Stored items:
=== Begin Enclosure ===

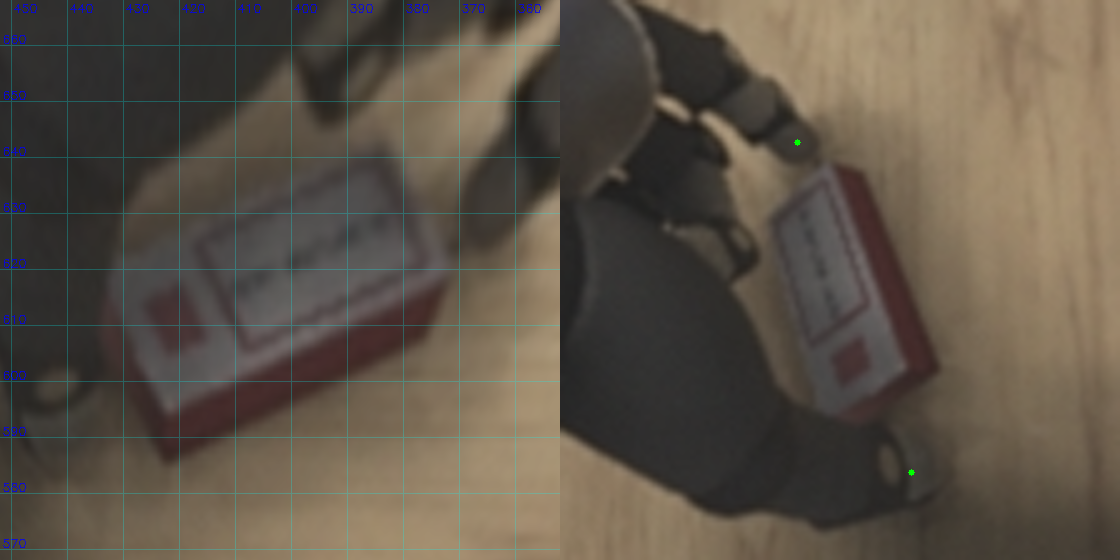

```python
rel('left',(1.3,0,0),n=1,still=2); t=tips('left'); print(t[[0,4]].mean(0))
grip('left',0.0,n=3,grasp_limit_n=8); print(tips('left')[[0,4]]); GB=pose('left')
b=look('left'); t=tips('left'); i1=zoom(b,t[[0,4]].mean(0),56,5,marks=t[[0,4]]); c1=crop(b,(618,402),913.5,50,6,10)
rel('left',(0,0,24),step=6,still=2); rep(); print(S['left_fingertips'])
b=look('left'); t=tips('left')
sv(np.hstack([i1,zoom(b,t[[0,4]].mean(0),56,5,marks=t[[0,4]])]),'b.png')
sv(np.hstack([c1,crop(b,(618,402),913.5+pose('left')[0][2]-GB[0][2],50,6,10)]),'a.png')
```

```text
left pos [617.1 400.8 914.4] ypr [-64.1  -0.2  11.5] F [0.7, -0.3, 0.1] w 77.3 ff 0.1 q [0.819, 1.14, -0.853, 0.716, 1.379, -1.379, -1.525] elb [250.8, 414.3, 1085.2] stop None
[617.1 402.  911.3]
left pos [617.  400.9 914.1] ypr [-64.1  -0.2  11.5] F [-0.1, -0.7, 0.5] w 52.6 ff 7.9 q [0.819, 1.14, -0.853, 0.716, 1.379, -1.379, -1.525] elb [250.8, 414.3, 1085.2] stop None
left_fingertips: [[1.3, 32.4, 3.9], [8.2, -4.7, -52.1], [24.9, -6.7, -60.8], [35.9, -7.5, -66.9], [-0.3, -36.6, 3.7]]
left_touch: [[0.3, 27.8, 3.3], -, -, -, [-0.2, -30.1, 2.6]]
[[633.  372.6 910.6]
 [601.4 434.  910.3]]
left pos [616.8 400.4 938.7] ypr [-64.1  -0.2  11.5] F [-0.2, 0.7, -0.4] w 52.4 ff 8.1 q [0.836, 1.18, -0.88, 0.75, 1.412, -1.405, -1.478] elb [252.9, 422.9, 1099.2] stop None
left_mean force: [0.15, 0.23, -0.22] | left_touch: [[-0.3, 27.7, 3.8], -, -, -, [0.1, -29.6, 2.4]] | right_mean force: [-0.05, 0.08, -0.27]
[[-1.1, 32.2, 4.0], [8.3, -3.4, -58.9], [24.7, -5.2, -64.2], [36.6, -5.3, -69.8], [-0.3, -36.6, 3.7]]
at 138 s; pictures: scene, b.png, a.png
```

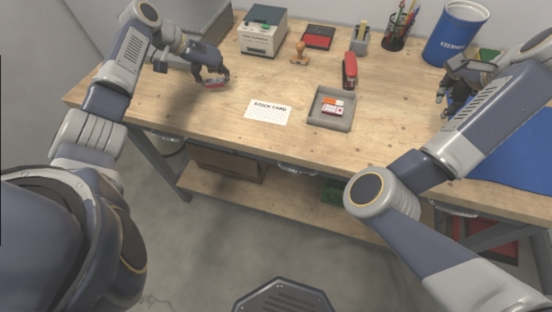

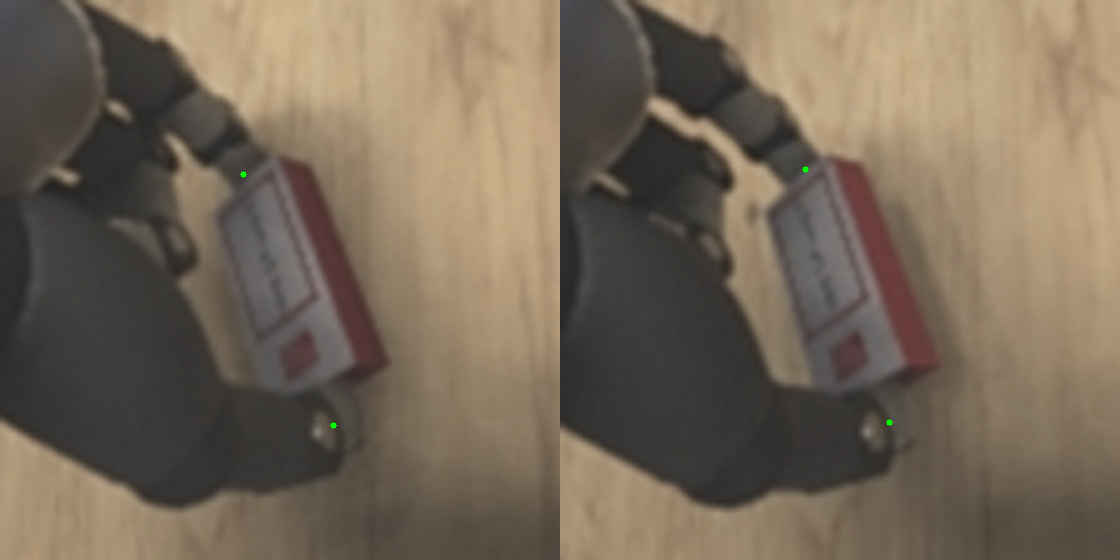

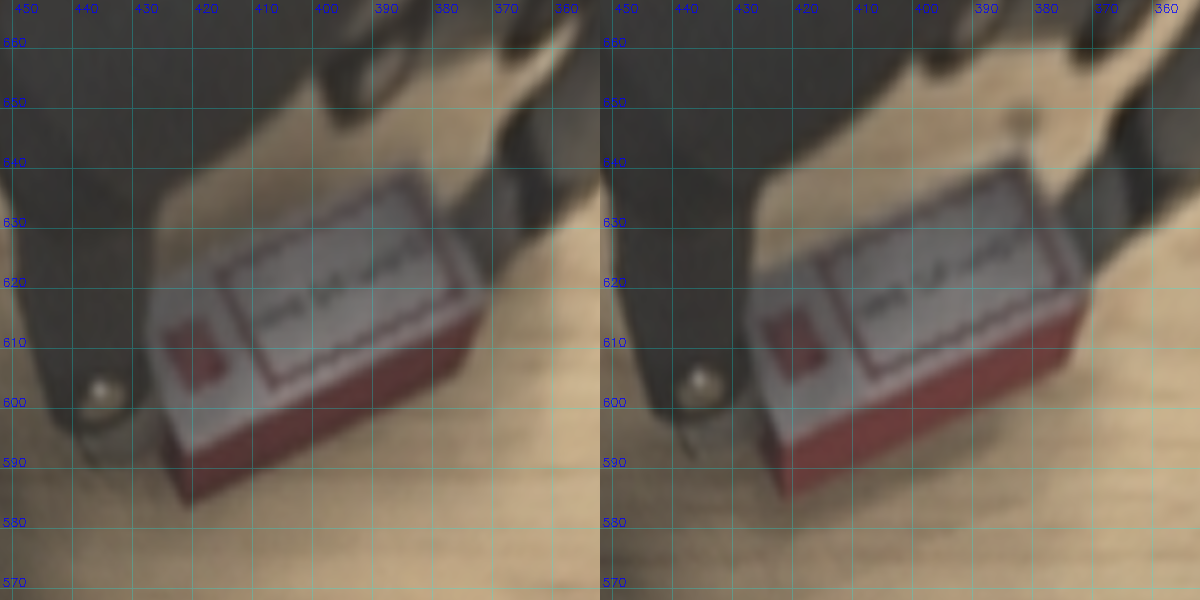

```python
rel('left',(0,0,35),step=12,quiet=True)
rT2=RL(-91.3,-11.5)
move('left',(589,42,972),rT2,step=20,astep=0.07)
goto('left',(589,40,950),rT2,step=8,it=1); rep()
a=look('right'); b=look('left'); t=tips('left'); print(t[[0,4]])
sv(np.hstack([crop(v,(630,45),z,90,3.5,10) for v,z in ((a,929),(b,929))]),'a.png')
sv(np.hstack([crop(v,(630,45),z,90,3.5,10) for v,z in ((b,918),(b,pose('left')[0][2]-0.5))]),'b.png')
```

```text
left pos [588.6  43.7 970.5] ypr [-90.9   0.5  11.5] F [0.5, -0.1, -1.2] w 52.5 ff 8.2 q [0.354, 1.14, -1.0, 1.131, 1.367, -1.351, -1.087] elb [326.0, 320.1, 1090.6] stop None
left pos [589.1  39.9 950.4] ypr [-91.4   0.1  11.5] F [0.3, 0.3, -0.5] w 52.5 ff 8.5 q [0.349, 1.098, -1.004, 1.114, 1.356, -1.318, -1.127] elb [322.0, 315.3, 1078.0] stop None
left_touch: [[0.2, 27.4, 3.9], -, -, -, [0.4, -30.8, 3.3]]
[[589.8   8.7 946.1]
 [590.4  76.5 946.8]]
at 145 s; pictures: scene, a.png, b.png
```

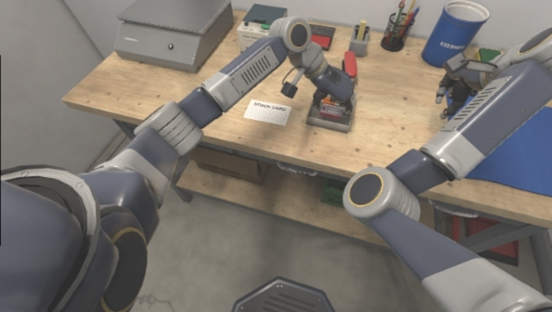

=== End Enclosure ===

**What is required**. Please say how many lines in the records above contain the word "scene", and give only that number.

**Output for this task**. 2